Efforts include course work, study abroad, research both on campus and abroad during the regular academic year and summers, internships locally and abroad, program development and creative productions and performances.

“Kelsey’s project followed the model of good qualitative research in which you don’t go into the project knowing exactly what you will look for, but instead use the research process to let the patterns emerge,” said Associate Professor Rebecca Pope-Ruark, O’Connell’s Lumen Prize mentor. “In doing so, we found the creation story angle that became the center of her work. Kelsey was always interested in the community creation and reactions to the DSM, so it was great to watch her develop her own theories about this text and its place in the psychiatric community.

“Her work into how the forewords of the DSM manuals constitute community creation stories is innovative and important, especially as our discipline begins to pay more and more attention to medical and health rhetorics.”

O’Connell praised for Pope-Ruark for helping to guide her through her research. “She’s great. She knows me well and does everything a mentor should do,” O’Connell said. “She’s very good at brainstorming and coming up with ideas on disseminating the research and is as interested in this as I am.”

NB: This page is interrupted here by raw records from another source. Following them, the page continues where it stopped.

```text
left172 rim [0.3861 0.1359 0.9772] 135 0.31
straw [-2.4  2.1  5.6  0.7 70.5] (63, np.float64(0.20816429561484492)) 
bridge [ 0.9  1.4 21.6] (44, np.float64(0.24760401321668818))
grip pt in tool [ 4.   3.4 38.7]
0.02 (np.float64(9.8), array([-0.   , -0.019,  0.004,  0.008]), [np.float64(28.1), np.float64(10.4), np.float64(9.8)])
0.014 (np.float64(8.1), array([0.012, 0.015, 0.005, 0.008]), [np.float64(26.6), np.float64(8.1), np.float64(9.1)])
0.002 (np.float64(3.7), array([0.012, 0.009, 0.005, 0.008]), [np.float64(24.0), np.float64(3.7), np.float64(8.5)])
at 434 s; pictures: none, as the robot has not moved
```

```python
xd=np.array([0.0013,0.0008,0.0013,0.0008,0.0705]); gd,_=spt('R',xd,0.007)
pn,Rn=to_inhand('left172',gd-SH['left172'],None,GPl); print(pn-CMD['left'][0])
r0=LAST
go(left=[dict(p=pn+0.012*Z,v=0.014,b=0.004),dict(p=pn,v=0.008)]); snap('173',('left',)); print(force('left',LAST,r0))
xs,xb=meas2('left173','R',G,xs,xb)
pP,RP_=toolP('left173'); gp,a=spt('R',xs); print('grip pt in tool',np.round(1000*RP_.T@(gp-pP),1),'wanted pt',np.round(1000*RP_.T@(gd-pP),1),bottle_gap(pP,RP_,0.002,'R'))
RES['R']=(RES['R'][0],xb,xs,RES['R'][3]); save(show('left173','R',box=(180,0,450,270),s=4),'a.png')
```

Outside of her Lumen Prize work, O’Connell has been active with the Elon Mock Trial Team and the Sigma Tau Delta academic honor society. With graduation less than two months away, the native of Ashburn, Va., has been accepted into a graduate school program for publishing at Columbia University in New York City.

She’ll leave Elon University knowing her two years of undergraduate research has made a difference.

“The mental health care community did not ask me to do this study but I was still able to present this important information at conferences,” O’Connell said. “I can do rhetorical analysis, but in the end, if no one reads it, it’s not worth it.”